Simplifications and Explications

It is not surprising that the mathematical complexity of the inertial coupling prob­lem and the relatively crude state of early analog and digital computers led researchers and designers to try to capture the essence of the problem with simplified mathematical models. With current computer technology, most engineering groups faced with such a problem would probably run the problem without simplification, but automate it so as to use a minimum amount of engineering time.

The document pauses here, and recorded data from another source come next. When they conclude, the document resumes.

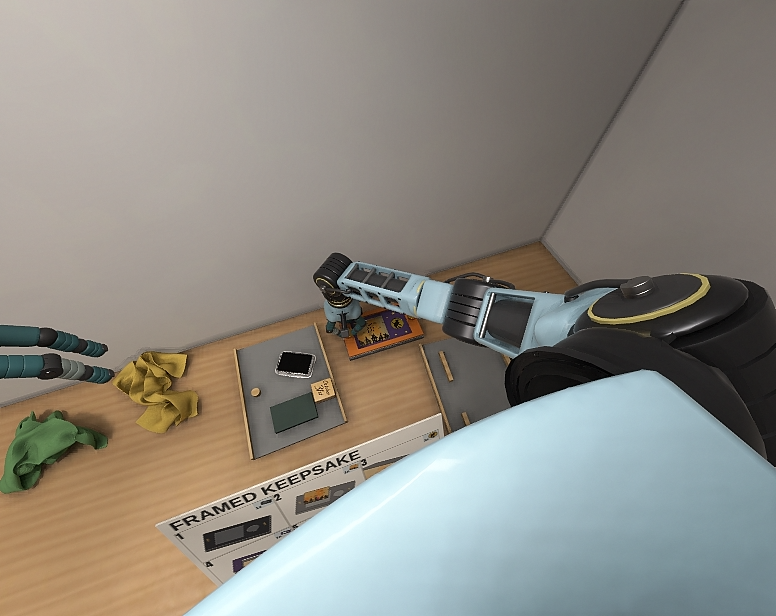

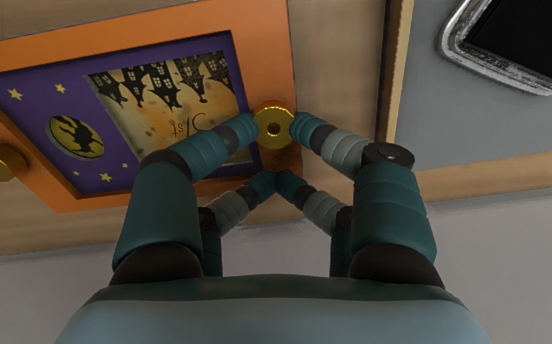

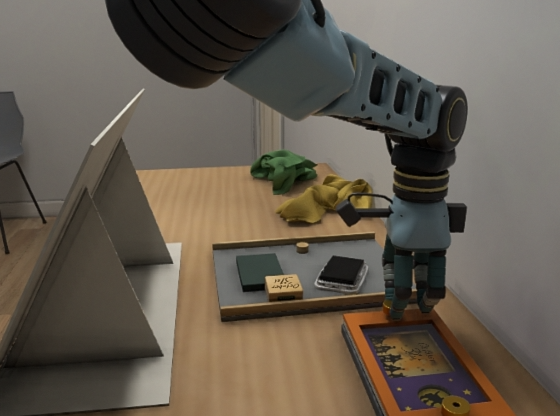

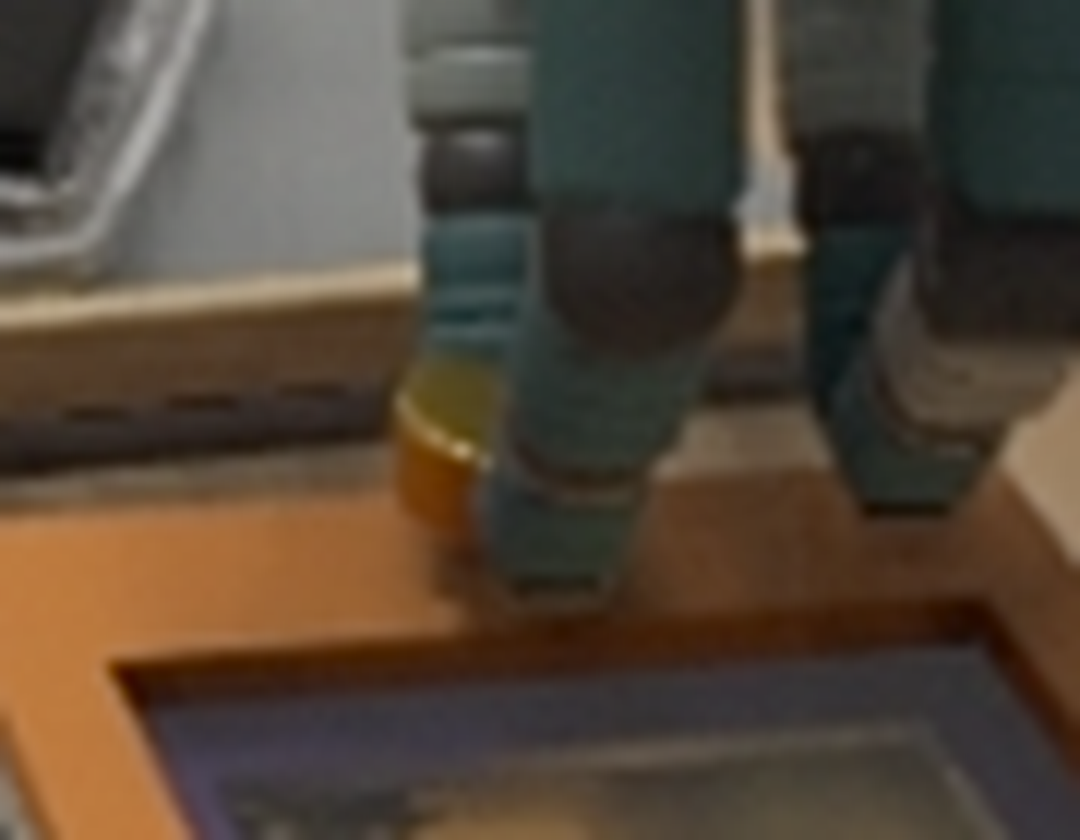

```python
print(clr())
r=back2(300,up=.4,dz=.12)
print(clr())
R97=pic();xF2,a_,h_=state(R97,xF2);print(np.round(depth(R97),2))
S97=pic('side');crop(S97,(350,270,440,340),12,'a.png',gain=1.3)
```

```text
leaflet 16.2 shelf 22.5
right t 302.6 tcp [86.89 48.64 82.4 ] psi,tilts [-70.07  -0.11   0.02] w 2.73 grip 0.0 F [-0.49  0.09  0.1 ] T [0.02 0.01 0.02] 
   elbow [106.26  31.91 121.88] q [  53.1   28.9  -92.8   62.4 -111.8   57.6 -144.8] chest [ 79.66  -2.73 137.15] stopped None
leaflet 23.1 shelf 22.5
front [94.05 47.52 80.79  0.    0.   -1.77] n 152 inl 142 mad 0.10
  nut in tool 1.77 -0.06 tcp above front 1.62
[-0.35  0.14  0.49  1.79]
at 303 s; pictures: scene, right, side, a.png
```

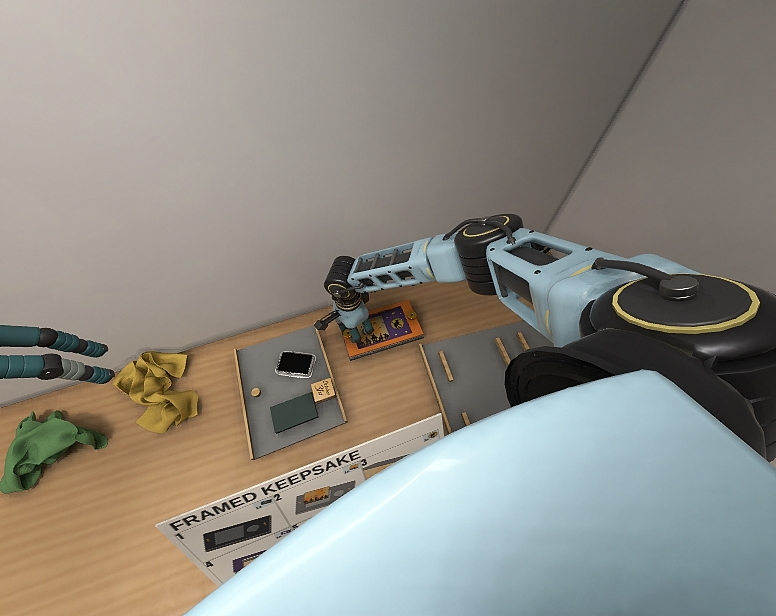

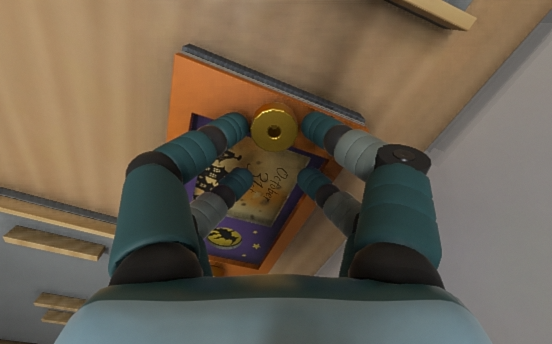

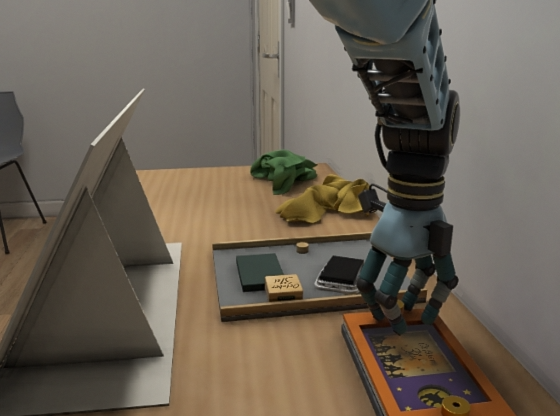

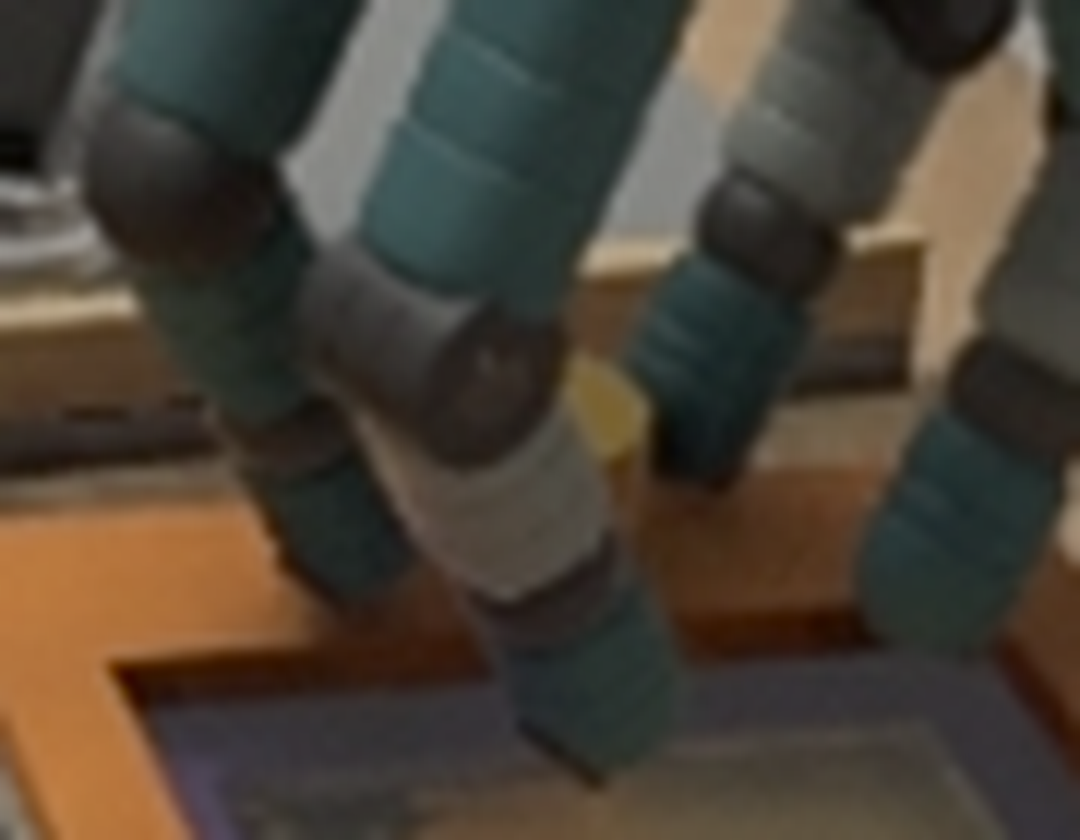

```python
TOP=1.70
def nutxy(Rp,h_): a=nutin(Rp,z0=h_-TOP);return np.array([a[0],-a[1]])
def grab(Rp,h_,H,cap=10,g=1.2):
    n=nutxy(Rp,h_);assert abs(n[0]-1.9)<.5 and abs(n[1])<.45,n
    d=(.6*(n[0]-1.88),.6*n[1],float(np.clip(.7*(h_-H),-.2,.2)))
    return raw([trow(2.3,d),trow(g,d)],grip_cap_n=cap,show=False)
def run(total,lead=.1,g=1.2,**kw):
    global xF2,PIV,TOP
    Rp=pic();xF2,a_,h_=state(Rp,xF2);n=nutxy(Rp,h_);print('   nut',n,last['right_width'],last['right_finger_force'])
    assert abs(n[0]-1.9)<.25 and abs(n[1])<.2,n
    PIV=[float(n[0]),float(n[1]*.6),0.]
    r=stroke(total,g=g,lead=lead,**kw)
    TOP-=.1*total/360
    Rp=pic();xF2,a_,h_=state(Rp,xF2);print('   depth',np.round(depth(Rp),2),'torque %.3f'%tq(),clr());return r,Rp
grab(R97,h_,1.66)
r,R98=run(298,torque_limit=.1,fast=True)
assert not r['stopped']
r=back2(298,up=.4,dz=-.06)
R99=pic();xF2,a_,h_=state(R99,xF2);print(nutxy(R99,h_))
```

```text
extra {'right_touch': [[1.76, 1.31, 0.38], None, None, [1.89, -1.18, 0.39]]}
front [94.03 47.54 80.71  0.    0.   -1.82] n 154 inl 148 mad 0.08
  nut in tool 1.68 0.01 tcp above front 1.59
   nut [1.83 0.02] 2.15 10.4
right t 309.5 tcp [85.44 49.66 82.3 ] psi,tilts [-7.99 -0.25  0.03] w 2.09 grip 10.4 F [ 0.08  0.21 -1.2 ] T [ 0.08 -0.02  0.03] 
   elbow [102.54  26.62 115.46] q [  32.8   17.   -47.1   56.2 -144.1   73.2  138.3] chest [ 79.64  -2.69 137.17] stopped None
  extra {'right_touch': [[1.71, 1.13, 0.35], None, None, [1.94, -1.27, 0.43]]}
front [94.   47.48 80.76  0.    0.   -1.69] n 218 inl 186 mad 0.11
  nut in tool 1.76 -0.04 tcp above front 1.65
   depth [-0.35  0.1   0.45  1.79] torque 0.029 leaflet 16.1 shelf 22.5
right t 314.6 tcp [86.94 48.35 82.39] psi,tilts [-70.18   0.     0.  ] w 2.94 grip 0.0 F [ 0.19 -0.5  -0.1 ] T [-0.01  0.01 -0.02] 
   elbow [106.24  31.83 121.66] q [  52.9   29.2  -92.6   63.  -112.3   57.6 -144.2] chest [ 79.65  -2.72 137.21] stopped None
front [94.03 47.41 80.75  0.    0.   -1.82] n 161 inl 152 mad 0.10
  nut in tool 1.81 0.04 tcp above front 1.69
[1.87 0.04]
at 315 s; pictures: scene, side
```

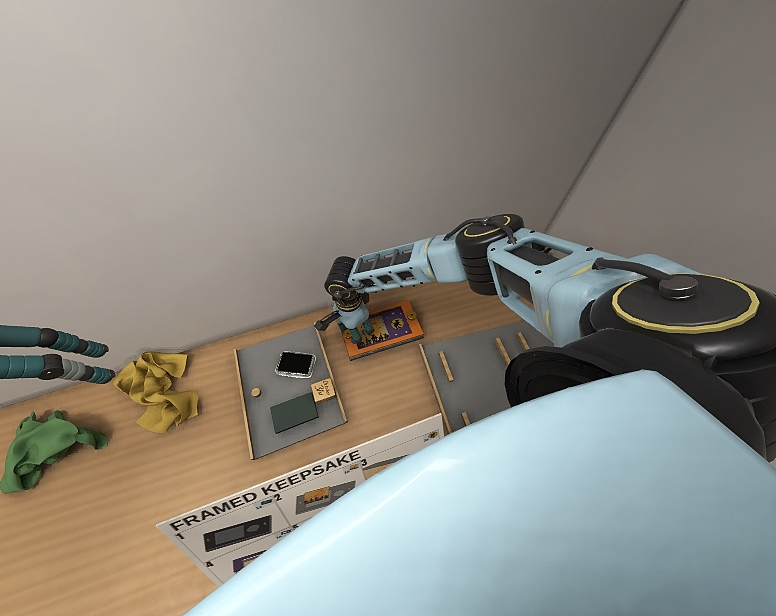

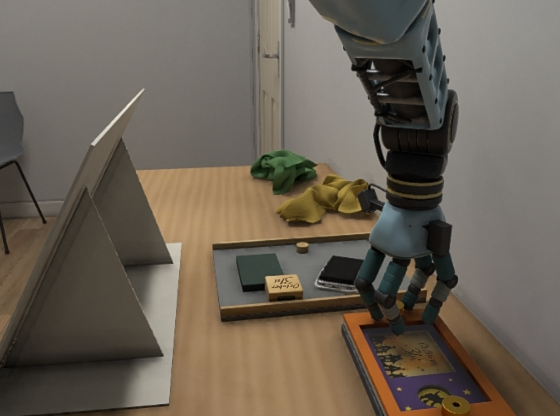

A strategy made possible by modern digital computers would be to step through au­tomatically all combinations of rolling velocity, Mach number, altitude, center of gravity, initial load factor, stability augmentation feedback, and control usage. This would generate vast numbers of 5- or 6-degree-of-freedom transients. While still in computer memory, the transients could be screened by algorithms that look for excessive air loads or divergences. Only the interesting cases would be retrieved for engineering examination.

However, back in the late 1940sand 1950s, ingenioussimplificationswere the order of the day rather than the modern head-on approach hypothesized above. Leading the simplification parade in the early days was W. H. Phillips’ original work, in which he squeezed the inertial coupling problem down to the solution of a simple quadratic equation. Six of the engineers who came shortly afterward tried to improve on the simplified Phillips model.

An early approach linearized the full 6-degree-of-freedom equations of motion under conditions of steady rolling (Abzug, 1954). Calculations for the F4D Skyray showed a re­duction in damping and increase in frequency of the longitudinal oscillation as roll rate increased beyond about 150 degrees per second (Figure 8.6). The succeeding simplified approaches are documented in the proceedings of the Wright Field Inertial Coupling Con­ference (Westbrook, 1956).

Robert Bratt and Charles DaRos reduced the inertial coupling problem to the solution of a quartic, whose roots they determined as functions of rolling velocity. This required setting lateral acceleration to zero and rolling velocity and normal acceleration to constants. Very interesting by-products of the Bratt-DaRos approach were steady-state solutions for angles of sideslip and attack under rolling conditions.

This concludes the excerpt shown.